= Stomach division =

Military formation for ill combatants

In military terminology, a stomach division is a unit created for the purpose of containing combatants of disuse in the front lines. Its name originates from its original conception, in which men suffering from stomach illnesses were collected into units where their specialized diets could be handled more efficiently.

==Usage==
During the later years of World War II, the German military was drastically short of manpower. German soldiers suffering from stomach illnesses or digestive complaints not deemed severe enough to prevent them from fighting were organized into "stomach" (magen) or "stomach ill" (magenkranken) units. The 70th Infantry Division (Germany) of World War II is the only known case of this practice being employed at the divisional level.

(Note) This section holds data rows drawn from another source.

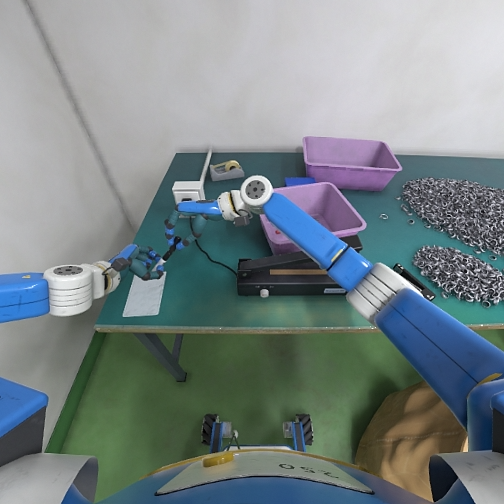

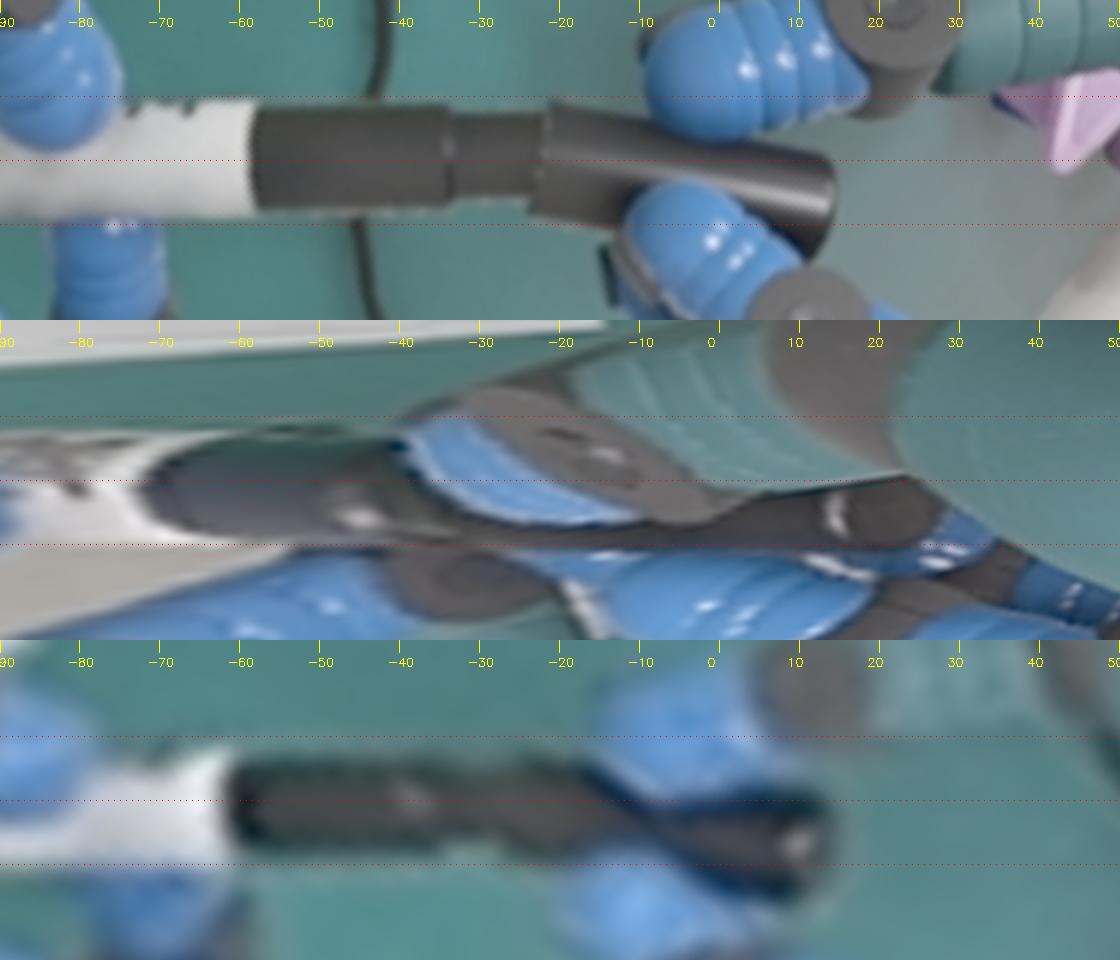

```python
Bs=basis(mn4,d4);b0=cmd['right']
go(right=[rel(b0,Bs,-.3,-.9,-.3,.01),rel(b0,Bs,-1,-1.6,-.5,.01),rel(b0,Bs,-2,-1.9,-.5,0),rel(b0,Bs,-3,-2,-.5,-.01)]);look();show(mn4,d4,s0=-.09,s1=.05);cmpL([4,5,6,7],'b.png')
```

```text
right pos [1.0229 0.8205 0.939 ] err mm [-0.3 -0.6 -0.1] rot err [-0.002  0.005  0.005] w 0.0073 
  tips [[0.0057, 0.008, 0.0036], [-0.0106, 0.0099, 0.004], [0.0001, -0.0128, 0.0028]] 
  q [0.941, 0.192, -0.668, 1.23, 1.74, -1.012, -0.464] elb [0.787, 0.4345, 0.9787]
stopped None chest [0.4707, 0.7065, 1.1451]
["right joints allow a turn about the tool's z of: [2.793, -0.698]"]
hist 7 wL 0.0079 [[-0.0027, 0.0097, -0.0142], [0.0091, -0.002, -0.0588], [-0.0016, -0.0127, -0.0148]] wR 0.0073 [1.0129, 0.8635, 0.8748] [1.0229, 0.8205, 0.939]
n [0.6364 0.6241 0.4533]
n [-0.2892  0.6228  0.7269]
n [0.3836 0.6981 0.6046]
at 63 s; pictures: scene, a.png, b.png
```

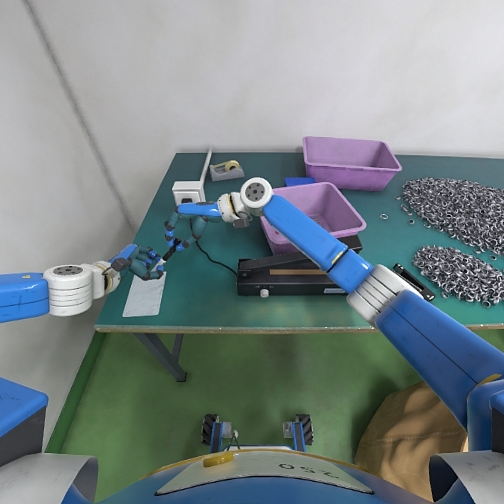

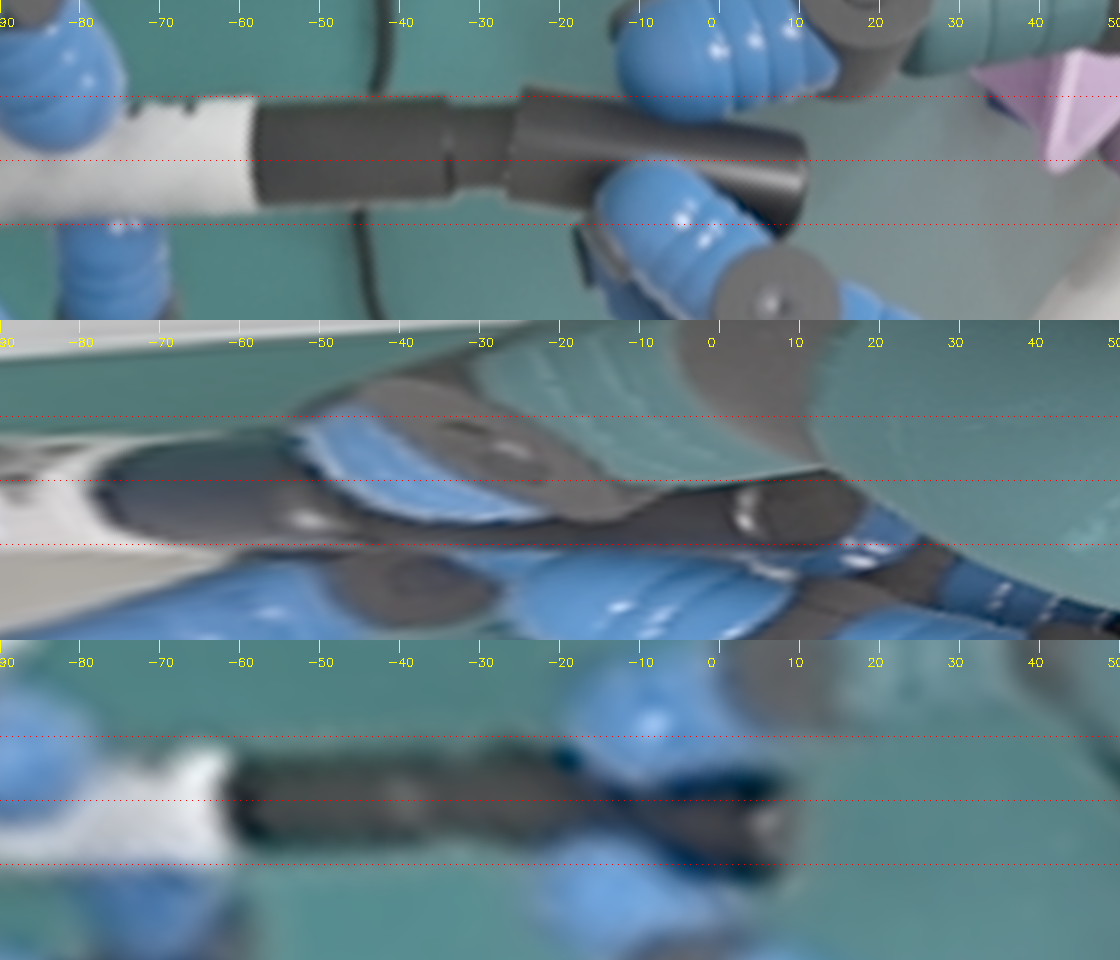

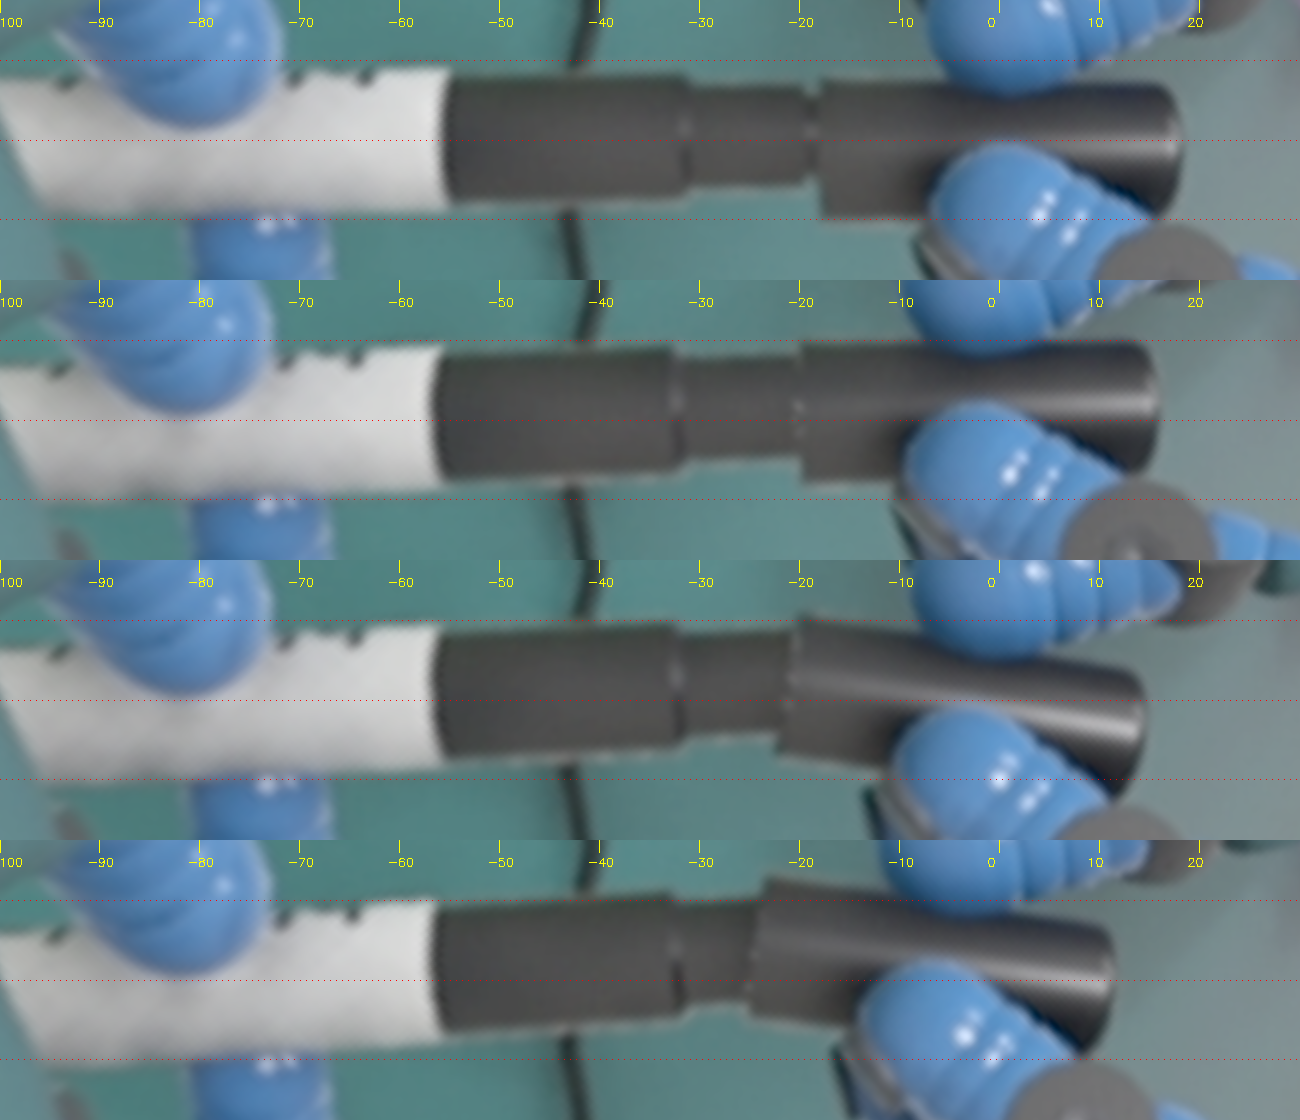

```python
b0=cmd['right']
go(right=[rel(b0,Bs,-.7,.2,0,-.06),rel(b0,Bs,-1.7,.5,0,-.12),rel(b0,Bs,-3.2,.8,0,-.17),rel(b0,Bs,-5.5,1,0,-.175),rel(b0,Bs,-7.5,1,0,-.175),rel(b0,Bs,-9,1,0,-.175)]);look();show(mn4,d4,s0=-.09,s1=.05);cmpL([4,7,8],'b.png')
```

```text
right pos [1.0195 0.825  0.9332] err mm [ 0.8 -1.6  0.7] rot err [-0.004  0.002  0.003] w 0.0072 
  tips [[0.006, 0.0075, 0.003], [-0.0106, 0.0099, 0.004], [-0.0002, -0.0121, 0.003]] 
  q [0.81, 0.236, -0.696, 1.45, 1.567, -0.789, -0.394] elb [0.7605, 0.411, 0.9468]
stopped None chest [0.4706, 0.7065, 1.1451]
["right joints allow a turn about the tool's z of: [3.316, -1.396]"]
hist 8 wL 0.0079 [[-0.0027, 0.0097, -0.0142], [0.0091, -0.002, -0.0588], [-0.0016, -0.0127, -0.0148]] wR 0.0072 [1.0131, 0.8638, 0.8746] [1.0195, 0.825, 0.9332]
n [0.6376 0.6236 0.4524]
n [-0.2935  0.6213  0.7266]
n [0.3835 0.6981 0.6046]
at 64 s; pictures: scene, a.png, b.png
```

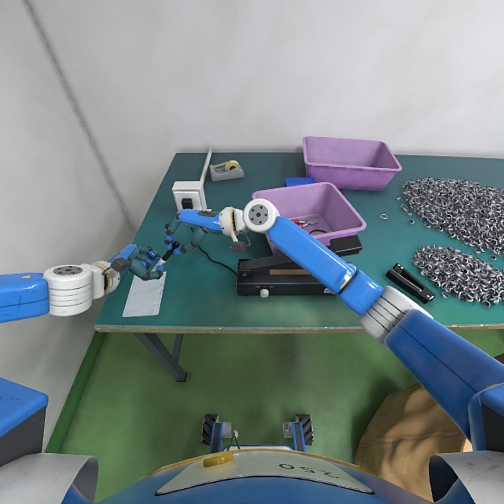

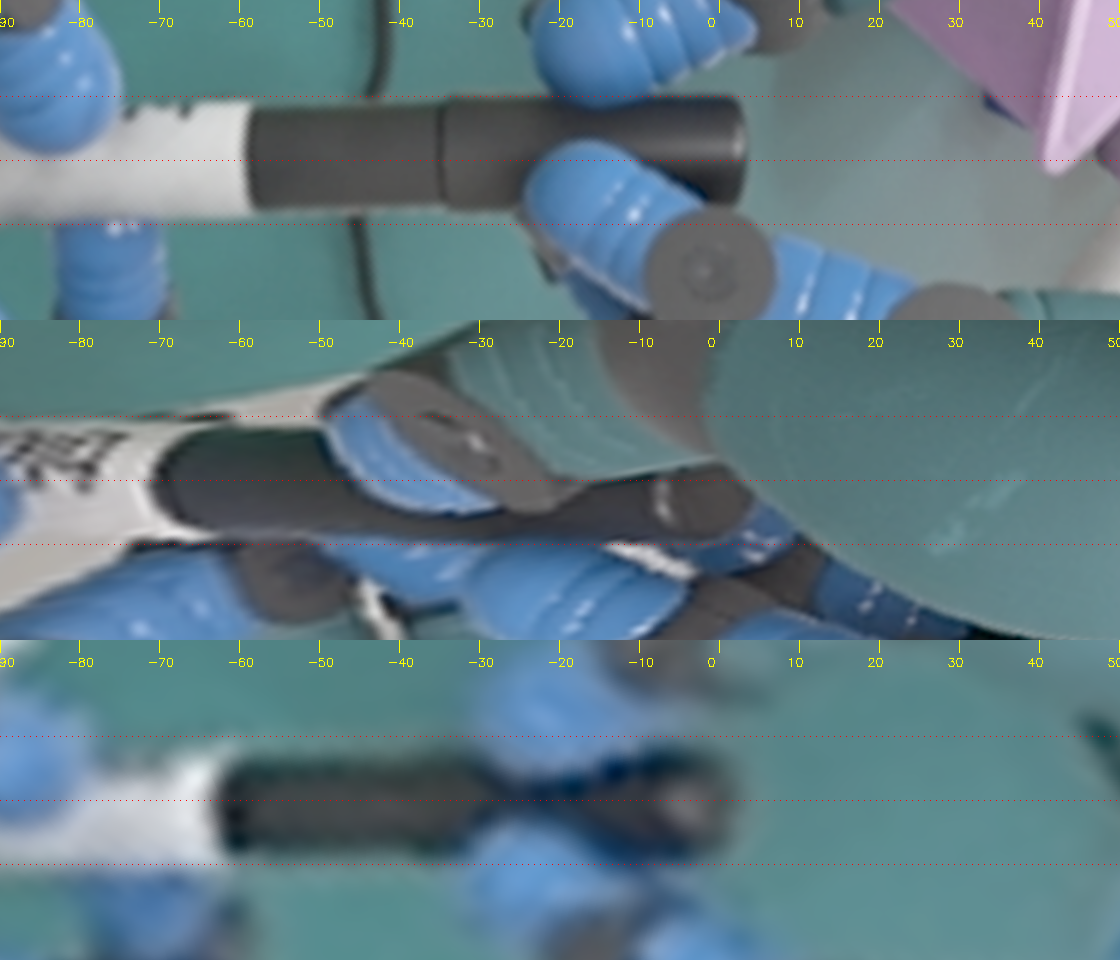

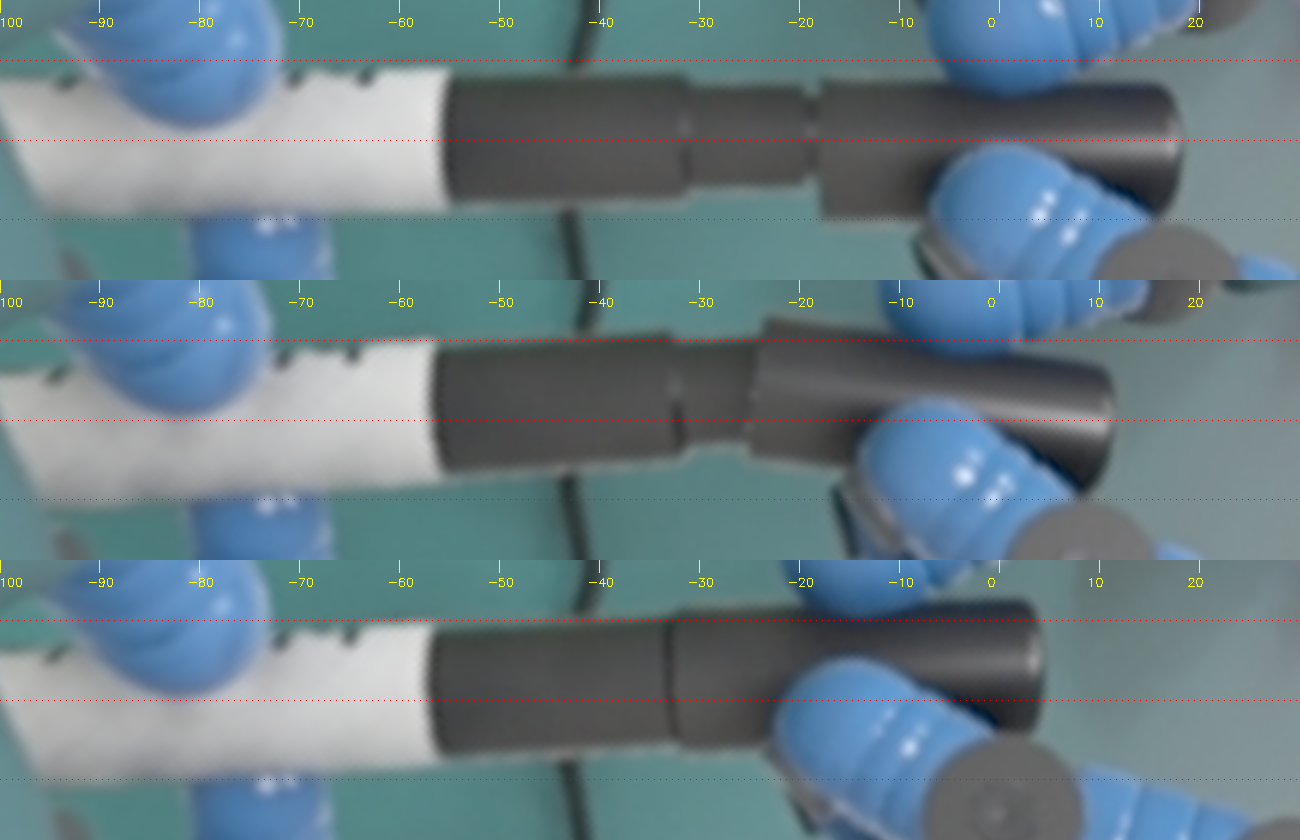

To keep them well enough to fight, they were fed on a specialised diet and were allowed their own latrines to avoid spreading their illnesses.

The German 282nd Replacement and Training Infantry Battalion (Infantrie Ersatz und Ausbildungs Battaillon 282 (M)) was committed to combat during the last stages of World War II.
It was referred to as "Stomach Trouble Battalion 282" by the American 749th Tank Battalion.

Lieutenant General Brian Horrocks of XXX Corps used this term in an interview for the documentary series "The World at War", where he described a unit of sick troops being amongst the only German forces protecting the Rhine in Belgium.